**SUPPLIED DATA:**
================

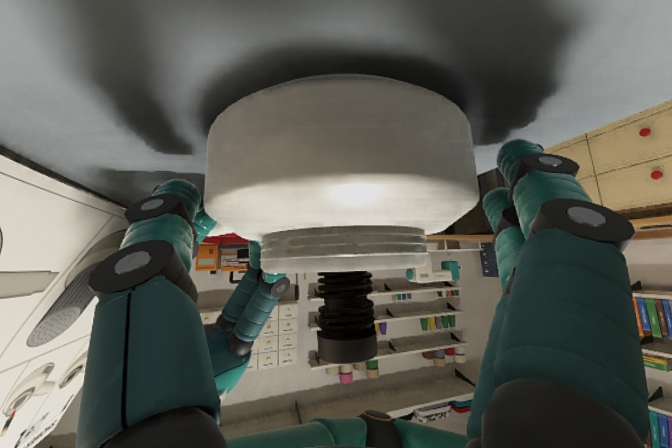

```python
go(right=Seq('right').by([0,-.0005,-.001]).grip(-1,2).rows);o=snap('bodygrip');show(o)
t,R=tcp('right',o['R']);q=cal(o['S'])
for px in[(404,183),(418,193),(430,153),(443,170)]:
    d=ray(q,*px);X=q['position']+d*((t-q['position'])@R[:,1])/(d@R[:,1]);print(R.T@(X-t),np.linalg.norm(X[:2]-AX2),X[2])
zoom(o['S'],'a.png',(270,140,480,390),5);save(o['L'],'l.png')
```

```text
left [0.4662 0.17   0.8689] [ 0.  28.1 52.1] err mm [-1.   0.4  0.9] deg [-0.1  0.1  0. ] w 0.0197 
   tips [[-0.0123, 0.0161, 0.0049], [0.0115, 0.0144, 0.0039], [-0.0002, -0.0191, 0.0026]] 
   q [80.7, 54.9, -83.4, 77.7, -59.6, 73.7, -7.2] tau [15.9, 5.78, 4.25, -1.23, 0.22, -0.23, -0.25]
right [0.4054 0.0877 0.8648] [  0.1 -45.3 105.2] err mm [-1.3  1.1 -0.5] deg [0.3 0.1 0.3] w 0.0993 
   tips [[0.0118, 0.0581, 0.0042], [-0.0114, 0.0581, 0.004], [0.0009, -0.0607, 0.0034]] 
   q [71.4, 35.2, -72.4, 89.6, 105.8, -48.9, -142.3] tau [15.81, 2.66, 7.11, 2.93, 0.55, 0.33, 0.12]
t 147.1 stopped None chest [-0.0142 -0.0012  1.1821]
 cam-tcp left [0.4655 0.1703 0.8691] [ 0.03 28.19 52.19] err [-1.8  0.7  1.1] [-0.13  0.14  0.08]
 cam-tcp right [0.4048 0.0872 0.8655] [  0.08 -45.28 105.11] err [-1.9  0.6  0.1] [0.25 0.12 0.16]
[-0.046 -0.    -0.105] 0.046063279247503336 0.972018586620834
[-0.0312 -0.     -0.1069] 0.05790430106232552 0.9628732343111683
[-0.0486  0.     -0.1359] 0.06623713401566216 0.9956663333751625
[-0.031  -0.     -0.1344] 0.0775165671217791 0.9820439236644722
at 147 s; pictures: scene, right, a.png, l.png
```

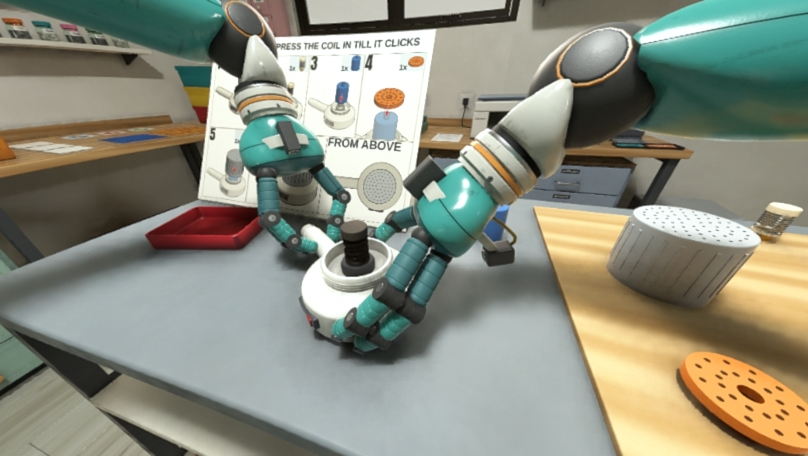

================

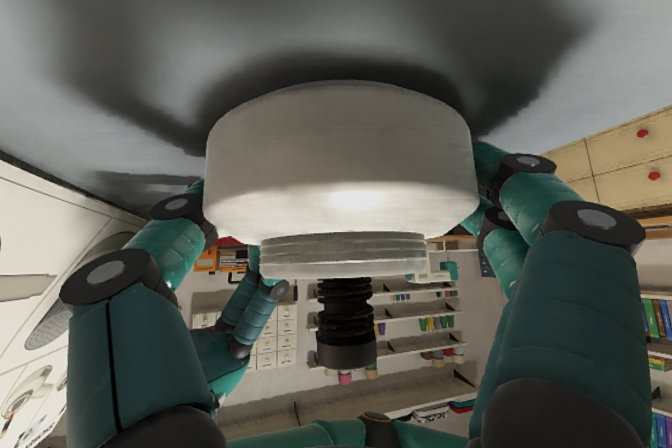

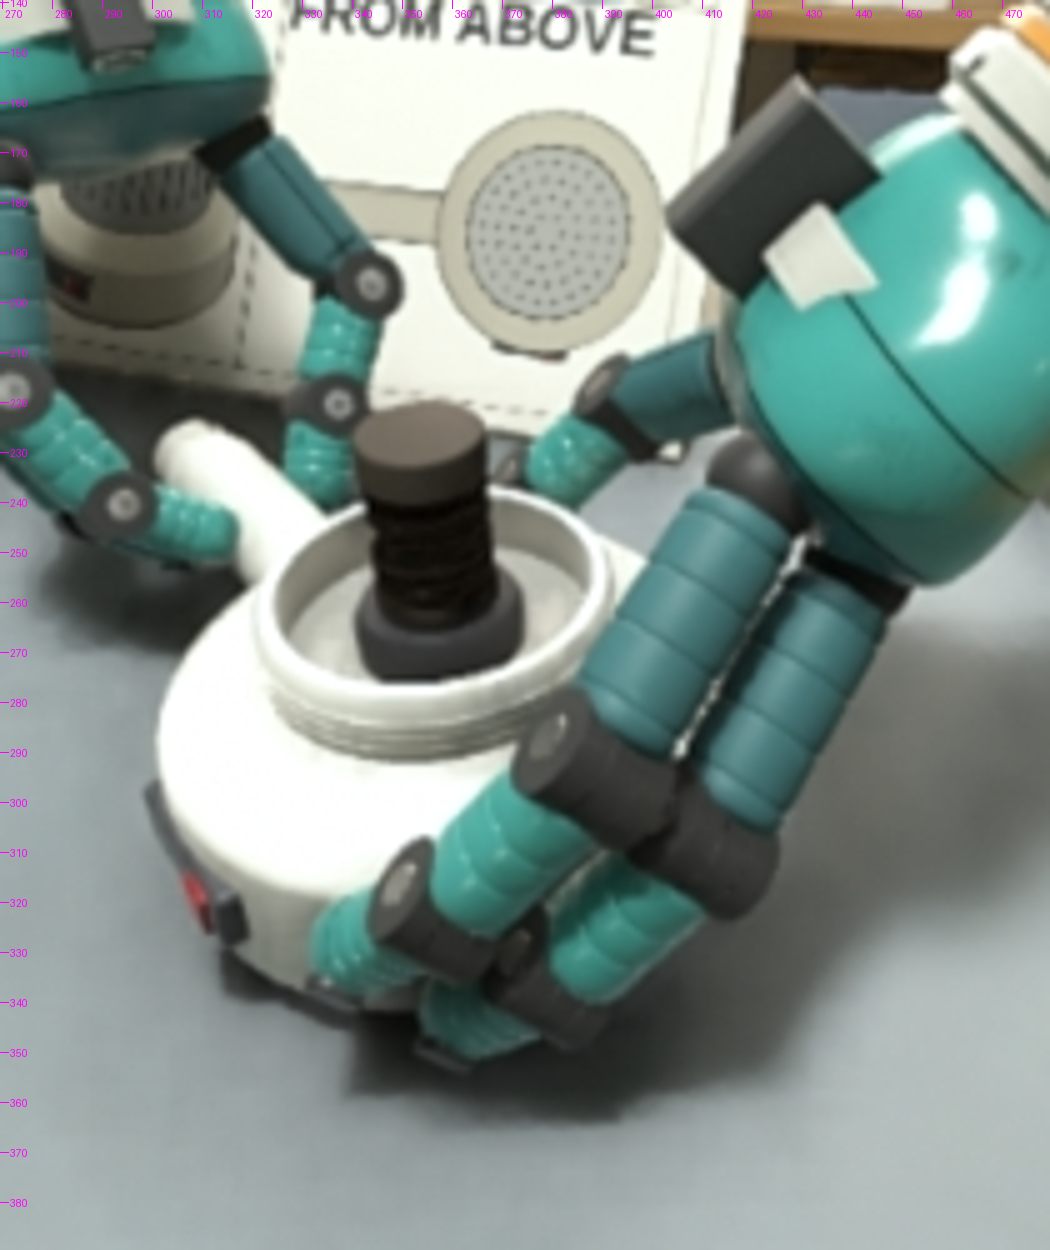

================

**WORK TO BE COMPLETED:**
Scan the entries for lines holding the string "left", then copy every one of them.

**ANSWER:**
left [0.4662 0.17   0.8689] [ 0.  28.1 52.1] err mm [-1.   0.4  0.9] deg [-0.1  0.1  0. ] w 0.0197 
 cam-tcp left [0.4655 0.1703 0.8691] [ 0.03 28.19 52.19] err [-1.8  0.7  1.1] [-0.13  0.14  0.08]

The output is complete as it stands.